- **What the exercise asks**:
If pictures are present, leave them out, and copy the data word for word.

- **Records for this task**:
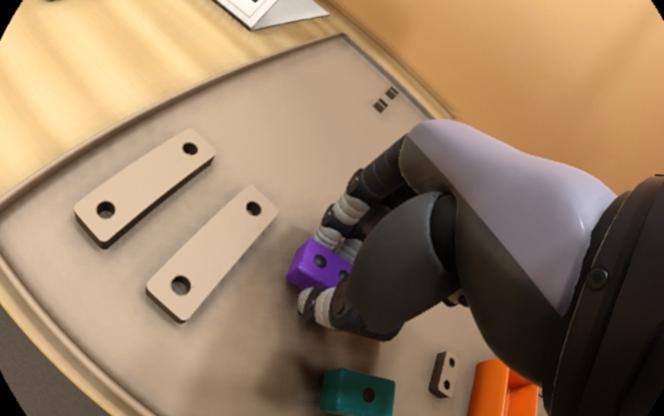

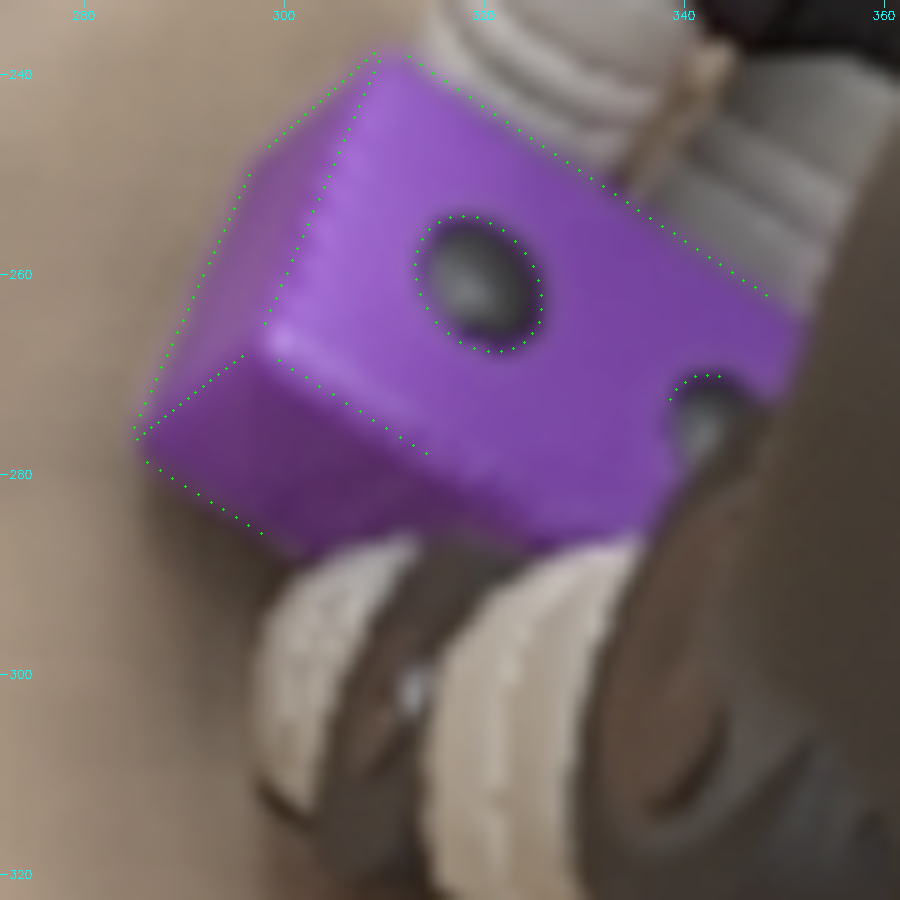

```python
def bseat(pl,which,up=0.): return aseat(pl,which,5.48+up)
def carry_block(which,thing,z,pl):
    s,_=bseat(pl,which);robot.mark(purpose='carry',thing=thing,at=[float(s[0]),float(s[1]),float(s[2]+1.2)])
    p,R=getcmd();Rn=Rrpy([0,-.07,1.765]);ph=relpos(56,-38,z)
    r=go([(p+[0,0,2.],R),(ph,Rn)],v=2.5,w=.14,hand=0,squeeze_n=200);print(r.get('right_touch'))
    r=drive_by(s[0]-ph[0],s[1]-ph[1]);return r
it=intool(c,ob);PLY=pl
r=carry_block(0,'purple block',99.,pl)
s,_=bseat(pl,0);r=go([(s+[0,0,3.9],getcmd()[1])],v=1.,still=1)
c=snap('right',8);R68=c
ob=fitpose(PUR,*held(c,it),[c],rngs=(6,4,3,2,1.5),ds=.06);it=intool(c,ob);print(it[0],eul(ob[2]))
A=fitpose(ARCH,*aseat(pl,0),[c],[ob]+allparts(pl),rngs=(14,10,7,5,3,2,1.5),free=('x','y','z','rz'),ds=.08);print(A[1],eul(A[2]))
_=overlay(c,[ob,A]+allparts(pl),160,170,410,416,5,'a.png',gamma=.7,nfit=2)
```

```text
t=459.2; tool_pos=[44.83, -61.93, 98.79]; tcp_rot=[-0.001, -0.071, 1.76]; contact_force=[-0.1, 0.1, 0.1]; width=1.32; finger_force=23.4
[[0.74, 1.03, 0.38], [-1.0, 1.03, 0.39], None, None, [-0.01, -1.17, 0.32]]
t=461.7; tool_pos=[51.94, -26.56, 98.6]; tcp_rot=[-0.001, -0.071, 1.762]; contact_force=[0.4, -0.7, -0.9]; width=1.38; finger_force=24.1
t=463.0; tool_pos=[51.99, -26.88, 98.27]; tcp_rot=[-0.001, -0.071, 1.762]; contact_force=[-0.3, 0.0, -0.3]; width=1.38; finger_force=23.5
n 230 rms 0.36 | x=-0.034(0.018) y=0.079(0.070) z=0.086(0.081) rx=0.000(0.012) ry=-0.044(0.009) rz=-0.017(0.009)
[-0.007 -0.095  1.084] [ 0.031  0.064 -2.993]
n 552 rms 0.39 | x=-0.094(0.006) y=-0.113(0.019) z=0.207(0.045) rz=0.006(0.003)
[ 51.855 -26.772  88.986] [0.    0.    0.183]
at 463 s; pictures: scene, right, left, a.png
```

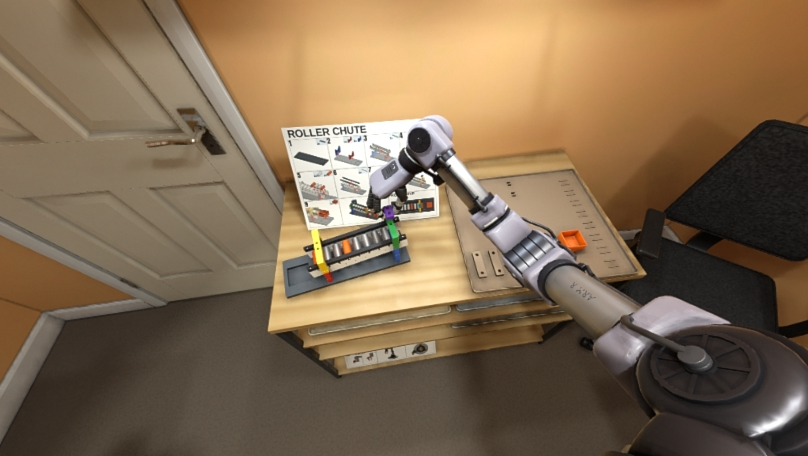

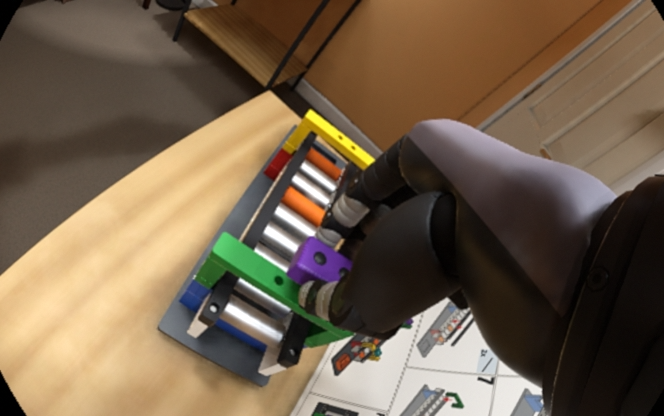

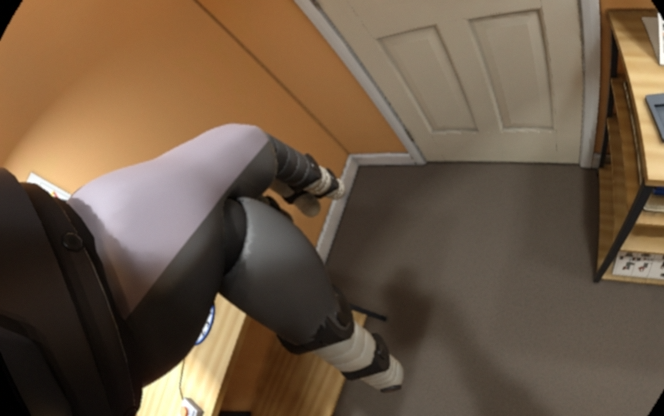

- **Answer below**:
```python
def bseat(pl,which,up=0.): return aseat(pl,which,5.48+up)
def carry_block(which,thing,z,pl):
    s,_=bseat(pl,which);robot.mark(purpose='carry',thing=thing,at=[float(s[0]),float(s[1]),float(s[2]+1.2)])
    p,R=getcmd();Rn=Rrpy([0,-.07,1.765]);ph=relpos(56,-38,z)
    r=go([(p+[0,0,2.],R),(ph,Rn)],v=2.5,w=.14,hand=0,squeeze_n=200);print(r.get('right_touch'))
    r=drive_by(s[0]-ph[0],s[1]-ph[1]);return r
it=intool(c,ob);PLY=pl
r=carry_block(0,'purple block',99.,pl)
s,_=bseat(pl,0);r=go([(s+[0,0,3.9],getcmd()[1])],v=1.,still=1)
c=snap('right',8);R68=c
ob=fitpose(PUR,*held(c,it),[c],rngs=(6,4,3,2,1.5),ds=.06);it=intool(c,ob);print(it[0],eul(ob[2]))
A=fitpose(ARCH,*aseat(pl,0),[c],[ob]+allparts(pl),rngs=(14,10,7,5,3,2,1.5),free=('x','y','z','rz'),ds=.08);print(A[1],eul(A[2]))
_=overlay(c,[ob,A]+allparts(pl),160,170,410,416,5,'a.png',gamma=.7,nfit=2)
```

```text
t=459.2; tool_pos=[44.83, -61.93, 98.79]; tcp_rot=[-0.001, -0.071, 1.76]; contact_force=[-0.1, 0.1, 0.1]; width=1.32; finger_force=23.4
[[0.74, 1.03, 0.38], [-1.0, 1.03, 0.39], None, None, [-0.01, -1.17, 0.32]]
t=461.7; tool_pos=[51.94, -26.56, 98.6]; tcp_rot=[-0.001, -0.071, 1.762]; contact_force=[0.4, -0.7, -0.9]; width=1.38; finger_force=24.1
t=463.0; tool_pos=[51.99, -26.88, 98.27]; tcp_rot=[-0.001, -0.071, 1.762]; contact_force=[-0.3, 0.0, -0.3]; width=1.38; finger_force=23.5
n 230 rms 0.36 | x=-0.034(0.018) y=0.079(0.070) z=0.086(0.081) rx=0.000(0.012) ry=-0.044(0.009) rz=-0.017(0.009)
[-0.007 -0.095  1.084] [ 0.031  0.064 -2.993]
n 552 rms 0.39 | x=-0.094(0.006) y=-0.113(0.019) z=0.207(0.045) rz=0.006(0.003)
[ 51.855 -26.772  88.986] [0.    0.    0.183]
at 463 s; pictures: scene, right, left, a.png
```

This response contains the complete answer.